Paul Krugman pointed out in a column in The New York Times on Aug. 20 that disillusionment with Obama had been building up for a long time: “A backlash in the progressive base—which pushed President Obama over the top in the Democratic primary and played a major role in his general election victory—has been building for months. The fight over the public option involves real policy substance, but it’s also a proxy for broader questions about the president’s priorities and overall approach.”

The last straw for progressives, Krugman wrote, was the Obama’s administration’s backing away from the “public option” in the health-care bill. In fact, polls indicated that support for the proposed health-care reform dropped precipitously without the “public option” being included.
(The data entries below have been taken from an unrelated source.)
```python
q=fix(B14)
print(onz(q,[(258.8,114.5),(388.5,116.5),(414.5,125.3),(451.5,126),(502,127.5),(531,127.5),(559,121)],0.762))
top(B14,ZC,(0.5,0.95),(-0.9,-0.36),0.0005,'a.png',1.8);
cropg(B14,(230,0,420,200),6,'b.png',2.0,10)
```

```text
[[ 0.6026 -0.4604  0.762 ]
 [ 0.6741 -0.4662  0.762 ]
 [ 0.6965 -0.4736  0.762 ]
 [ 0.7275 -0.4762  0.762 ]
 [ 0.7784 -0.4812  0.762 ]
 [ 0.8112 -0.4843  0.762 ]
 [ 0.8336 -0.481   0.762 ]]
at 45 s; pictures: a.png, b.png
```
But Krugman also explained that the “public option” had deflected the thrust for a single-payer system, which is the only real alternative to the present system. The progressives had been fobbed off with a vague “public option” and were now furious that even that looked as if it was going to be dropped.
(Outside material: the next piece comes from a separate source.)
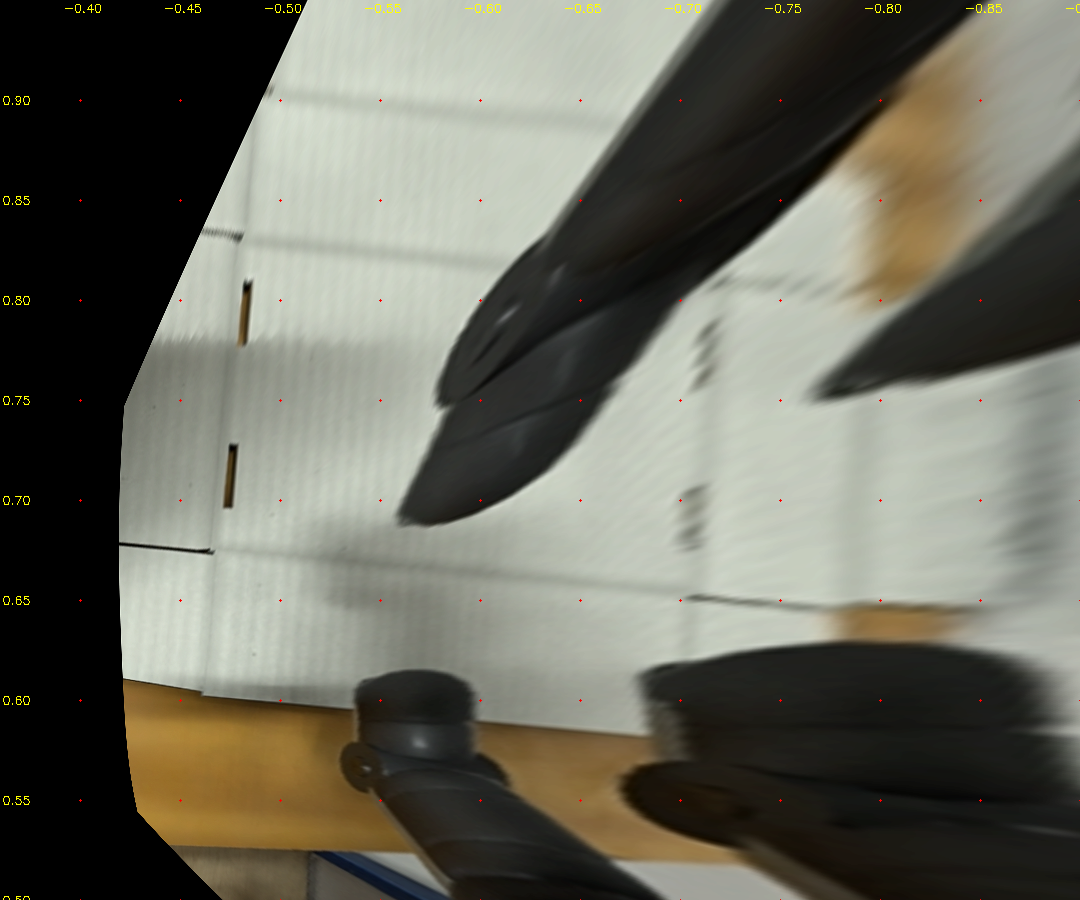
The outcry of disillusionment clearly frightened the Obama regime into claiming that it had no intention of abandoning its “public option” (though a fake, tax-the-poor version) and if necessary it would pass it without a single Republican vote.
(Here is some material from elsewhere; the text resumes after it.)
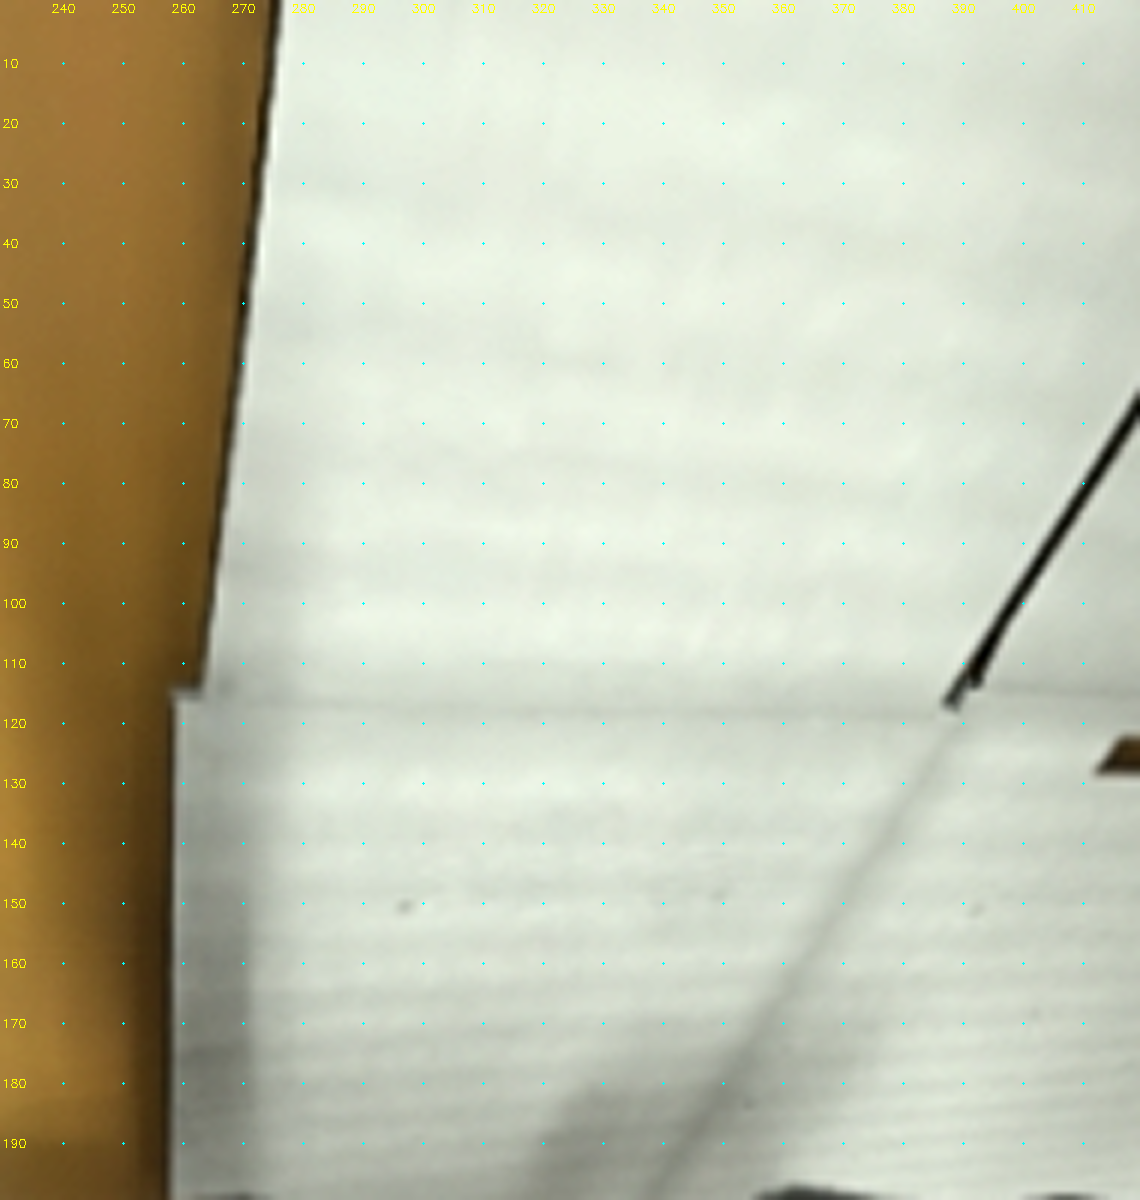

However, the backlash against the Obama’s administration’s sounds of retreat on the “public option” highlighted the weak and contradictory character of the so-called health reform it is offering. The outcry has revived demands for a single-payer system. And it indicates that the only way a real health-care reform can be achieved is by building a mass independent movement for a single-payer system that will not be subordinated to any bourgeois politician.

The threat of the mobilization of an army of right-wing fanatics to oppose any social reform and intimidate the organizations that defend the interests of the masses can only be countered by reorganizing and reenergizing the mass social organizations. In this conflict, the AFL set a good example, the first of this type in many years, by sending out instructions about how to defend the town meetings and organizing monitors to defend them, as also did the SEIU. Even though the union mobilization was done in defense of bourgeois politicians (the stock in trade of the bureaucratic officialdoms), it was an essential response to the threat of the activist right.

In the coming period, the unions will have to relearn how to defend themselves and the rights of the people they represent. They also need to pursue the ultra-right wing into its ultimate lairs of backwardness and bigotry in the South and the West. Workers in those areas need to be organized, and there is no doubt that the unions will face physical threats if they pursue organizational drives there. It is a shame to leave the poor people who live in these areas (where the rates of the uninsured are the highest in the nation) to the local right-wing demagogues.

The rightist outbursts should have shown even the union bureaucrats the writing on the wall. It is also necessary to build protests against the incitement to hatred of the right-wing media rabble-rousers and to expose their disinformation. The coming months will show how necessary it is to begin thinking about organizing self-defense for gatherings and organizations that the rightists hate. Even the Democratic Party has had to think about it.

It is also necessary for socialist organizations to give increasing attention to educational activities on the nature of fascist movements—not just the examples of full-fledged fascism in Germany and Italy but the incipient fascist movements that arose in France, Britain, and even the United States in the 1930s. Socialist Action has already begun to do that.